内定辞退にどう対応するか?(2)

本日は「内定辞退にどう対応するか(2)」です。

大分間隔が空いてしまいましたが、前回の内定辞退にどう対応するか(1)の内容を受け、今回は「内定辞退が実際に出た場合の対応」についてです。具体的には、内定事態が発生した時は、折れそうになる心をグッとこらえて引き留めを行う訳ですが、その際の「心構えや態度」そして、「引き留め成功の確率を高める方法」について述べたいと思います。

 

1)内定辞退が発生した際の心構え、態度

これは殊更に説明する必要はないかもしれませんが、基本となるのは「誠実さ」と「情熱」をもって内定辞退者に対応するということです。「当社が第一志望と言っておきながら内定を辞退するとはけしからん!」「当社に入社しないのであればもう関係はない。
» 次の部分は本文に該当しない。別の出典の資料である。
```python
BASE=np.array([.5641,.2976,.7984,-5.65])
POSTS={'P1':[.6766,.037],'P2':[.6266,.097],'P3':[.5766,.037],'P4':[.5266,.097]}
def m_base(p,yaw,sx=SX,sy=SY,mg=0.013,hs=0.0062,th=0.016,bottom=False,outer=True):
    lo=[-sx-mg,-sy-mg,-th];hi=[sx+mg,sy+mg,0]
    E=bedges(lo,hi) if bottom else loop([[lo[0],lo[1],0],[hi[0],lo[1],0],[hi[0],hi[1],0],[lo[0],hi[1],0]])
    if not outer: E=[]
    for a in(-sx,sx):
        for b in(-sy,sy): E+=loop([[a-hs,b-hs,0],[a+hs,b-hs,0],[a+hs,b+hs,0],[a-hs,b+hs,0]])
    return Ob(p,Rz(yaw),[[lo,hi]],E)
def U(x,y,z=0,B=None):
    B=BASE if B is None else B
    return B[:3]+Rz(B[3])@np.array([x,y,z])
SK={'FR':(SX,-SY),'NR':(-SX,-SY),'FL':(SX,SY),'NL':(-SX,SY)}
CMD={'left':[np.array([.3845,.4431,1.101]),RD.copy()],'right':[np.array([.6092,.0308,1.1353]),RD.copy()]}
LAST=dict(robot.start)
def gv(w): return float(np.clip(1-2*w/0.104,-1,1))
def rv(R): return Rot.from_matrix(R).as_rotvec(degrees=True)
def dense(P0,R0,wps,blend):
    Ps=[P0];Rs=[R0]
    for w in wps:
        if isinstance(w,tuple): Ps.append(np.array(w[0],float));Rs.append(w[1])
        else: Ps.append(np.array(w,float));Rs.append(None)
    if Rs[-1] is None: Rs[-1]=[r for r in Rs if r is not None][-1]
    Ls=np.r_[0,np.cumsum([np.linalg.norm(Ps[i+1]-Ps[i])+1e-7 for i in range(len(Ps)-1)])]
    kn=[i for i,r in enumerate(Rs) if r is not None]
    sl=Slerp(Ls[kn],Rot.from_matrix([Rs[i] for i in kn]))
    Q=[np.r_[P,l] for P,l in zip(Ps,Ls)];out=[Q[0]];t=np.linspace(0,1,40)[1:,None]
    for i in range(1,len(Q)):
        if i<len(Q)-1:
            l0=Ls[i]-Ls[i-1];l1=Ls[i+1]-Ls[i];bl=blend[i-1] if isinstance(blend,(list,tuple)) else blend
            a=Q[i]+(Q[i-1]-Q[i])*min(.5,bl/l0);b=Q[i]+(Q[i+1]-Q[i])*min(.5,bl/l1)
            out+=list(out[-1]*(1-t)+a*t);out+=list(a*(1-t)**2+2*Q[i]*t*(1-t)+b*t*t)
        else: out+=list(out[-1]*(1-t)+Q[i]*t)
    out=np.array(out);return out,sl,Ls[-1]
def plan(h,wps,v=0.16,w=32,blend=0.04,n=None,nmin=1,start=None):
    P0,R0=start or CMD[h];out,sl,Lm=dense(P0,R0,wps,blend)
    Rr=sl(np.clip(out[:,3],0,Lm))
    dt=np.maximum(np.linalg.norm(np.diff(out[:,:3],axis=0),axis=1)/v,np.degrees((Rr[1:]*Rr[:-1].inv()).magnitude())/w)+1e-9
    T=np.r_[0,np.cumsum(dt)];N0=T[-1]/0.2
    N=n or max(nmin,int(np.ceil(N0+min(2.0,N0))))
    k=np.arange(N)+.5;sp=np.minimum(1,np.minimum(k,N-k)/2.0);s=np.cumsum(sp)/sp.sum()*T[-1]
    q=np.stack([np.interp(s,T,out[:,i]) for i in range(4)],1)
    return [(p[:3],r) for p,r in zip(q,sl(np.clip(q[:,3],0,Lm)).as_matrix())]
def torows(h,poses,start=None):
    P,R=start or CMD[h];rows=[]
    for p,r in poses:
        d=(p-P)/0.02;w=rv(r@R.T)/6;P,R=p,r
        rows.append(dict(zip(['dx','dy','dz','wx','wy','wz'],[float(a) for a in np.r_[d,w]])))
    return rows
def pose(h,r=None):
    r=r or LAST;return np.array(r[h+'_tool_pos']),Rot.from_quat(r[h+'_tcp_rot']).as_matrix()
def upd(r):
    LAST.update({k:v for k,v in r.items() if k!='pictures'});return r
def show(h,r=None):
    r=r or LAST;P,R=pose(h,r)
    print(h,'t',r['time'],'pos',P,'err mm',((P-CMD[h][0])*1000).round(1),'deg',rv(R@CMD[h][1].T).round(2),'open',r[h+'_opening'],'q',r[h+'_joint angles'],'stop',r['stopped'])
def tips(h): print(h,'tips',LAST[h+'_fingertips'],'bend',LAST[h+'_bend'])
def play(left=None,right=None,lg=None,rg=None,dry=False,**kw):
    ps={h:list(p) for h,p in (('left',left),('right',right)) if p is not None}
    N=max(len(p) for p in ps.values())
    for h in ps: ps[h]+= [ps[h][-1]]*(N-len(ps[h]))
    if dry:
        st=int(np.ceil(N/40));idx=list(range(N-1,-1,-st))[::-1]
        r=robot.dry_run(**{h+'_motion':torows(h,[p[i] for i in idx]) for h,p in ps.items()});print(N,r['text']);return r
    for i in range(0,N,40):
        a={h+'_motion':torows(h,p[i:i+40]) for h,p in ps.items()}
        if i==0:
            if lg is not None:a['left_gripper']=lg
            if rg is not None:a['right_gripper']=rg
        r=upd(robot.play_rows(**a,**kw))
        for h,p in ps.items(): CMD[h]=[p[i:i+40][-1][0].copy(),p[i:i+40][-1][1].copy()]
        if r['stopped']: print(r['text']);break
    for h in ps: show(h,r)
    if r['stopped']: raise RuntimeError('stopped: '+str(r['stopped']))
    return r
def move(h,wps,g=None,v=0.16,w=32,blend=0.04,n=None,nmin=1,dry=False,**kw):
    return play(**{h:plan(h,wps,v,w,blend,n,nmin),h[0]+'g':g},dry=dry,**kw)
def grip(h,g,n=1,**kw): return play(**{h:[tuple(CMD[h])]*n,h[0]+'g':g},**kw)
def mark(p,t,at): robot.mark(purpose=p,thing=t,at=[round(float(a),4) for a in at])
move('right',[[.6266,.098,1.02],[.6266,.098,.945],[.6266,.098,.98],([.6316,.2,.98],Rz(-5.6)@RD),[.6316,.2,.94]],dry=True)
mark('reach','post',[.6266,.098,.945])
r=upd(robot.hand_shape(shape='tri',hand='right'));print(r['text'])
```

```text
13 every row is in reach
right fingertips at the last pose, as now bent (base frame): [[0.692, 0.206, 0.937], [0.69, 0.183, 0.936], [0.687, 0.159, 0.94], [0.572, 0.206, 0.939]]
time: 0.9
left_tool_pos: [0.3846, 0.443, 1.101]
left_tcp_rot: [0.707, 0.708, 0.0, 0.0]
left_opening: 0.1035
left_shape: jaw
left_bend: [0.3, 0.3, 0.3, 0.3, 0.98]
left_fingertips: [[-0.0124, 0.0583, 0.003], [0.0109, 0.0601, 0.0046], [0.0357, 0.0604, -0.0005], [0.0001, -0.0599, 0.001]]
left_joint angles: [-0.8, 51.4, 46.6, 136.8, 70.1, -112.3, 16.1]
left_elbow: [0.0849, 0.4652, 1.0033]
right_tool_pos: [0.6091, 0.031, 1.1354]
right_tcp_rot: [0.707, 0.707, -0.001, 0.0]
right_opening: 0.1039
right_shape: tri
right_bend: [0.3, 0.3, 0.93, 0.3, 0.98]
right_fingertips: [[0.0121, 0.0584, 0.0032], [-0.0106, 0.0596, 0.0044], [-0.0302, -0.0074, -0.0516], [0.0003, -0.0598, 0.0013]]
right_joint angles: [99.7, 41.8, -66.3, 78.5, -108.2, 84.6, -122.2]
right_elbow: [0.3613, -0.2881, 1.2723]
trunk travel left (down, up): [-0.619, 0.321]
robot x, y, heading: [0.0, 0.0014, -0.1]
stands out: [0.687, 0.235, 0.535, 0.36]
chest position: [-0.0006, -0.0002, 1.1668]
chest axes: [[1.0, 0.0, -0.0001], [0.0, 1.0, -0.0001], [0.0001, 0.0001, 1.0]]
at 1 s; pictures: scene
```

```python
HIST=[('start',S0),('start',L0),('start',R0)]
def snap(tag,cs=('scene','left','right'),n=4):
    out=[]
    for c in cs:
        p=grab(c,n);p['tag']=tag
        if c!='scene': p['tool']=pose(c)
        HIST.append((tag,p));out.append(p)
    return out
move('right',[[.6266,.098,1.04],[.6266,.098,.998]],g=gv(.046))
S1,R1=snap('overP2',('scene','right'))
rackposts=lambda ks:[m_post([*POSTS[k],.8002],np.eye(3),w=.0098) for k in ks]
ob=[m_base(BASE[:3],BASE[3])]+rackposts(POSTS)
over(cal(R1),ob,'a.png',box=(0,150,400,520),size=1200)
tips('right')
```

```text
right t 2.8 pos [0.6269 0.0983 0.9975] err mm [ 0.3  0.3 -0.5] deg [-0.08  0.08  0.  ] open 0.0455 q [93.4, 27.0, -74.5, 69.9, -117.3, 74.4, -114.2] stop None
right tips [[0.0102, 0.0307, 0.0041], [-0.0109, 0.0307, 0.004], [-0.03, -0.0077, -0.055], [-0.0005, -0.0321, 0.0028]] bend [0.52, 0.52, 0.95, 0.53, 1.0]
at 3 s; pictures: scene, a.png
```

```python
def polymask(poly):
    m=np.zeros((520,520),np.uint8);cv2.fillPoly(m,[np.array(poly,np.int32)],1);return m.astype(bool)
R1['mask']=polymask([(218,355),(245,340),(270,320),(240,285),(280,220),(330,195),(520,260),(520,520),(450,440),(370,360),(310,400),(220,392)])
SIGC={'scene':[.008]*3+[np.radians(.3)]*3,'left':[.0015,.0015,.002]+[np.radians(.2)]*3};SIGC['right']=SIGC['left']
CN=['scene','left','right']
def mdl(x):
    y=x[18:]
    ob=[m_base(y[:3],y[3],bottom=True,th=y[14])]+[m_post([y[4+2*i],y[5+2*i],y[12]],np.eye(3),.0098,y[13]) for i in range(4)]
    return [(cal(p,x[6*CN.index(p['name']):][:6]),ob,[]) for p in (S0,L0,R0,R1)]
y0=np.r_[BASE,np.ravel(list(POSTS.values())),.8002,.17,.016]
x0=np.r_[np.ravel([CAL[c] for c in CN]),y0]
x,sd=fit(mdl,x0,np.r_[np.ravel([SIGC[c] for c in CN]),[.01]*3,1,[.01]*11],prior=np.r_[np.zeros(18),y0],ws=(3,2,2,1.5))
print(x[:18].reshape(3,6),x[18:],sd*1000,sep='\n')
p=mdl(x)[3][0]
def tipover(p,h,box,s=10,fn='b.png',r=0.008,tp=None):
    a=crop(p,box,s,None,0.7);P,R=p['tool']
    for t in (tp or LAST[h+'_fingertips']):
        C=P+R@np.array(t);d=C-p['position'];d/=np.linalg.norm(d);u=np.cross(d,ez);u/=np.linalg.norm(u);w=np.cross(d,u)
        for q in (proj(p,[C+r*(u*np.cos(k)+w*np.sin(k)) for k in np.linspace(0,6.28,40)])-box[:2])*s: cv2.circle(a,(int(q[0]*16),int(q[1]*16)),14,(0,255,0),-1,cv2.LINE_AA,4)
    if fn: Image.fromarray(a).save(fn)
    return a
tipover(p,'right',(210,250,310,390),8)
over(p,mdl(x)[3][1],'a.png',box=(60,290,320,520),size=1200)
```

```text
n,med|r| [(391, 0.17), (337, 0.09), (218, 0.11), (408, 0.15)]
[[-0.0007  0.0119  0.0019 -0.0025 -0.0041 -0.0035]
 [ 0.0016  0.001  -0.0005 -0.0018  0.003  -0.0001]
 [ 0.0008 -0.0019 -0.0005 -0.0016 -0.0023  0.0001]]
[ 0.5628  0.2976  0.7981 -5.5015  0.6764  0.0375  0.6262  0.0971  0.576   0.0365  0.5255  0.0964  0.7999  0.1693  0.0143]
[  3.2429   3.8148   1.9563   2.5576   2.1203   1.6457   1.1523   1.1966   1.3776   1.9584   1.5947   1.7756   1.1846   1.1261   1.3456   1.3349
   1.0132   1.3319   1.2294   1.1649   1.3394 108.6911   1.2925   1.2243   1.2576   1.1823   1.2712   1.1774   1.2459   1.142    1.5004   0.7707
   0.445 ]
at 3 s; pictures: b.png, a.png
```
」ということで、ぞんざいな対応をするというのは、決してやってはいけないことです。将来もしかしたら、その辞退者が顧客やパートナーとなる可能性もありますし、今の時代、問題ある対応をすれば、SNSで情報は拡散し、会社のブランドを著しく傷つけてしまうことにもなりかねません。むしろ、今後、別の道を進む可能性が高い内定辞退者にこそ、一期一会の誠意をもって対応することが、次に繋がることになると考えます。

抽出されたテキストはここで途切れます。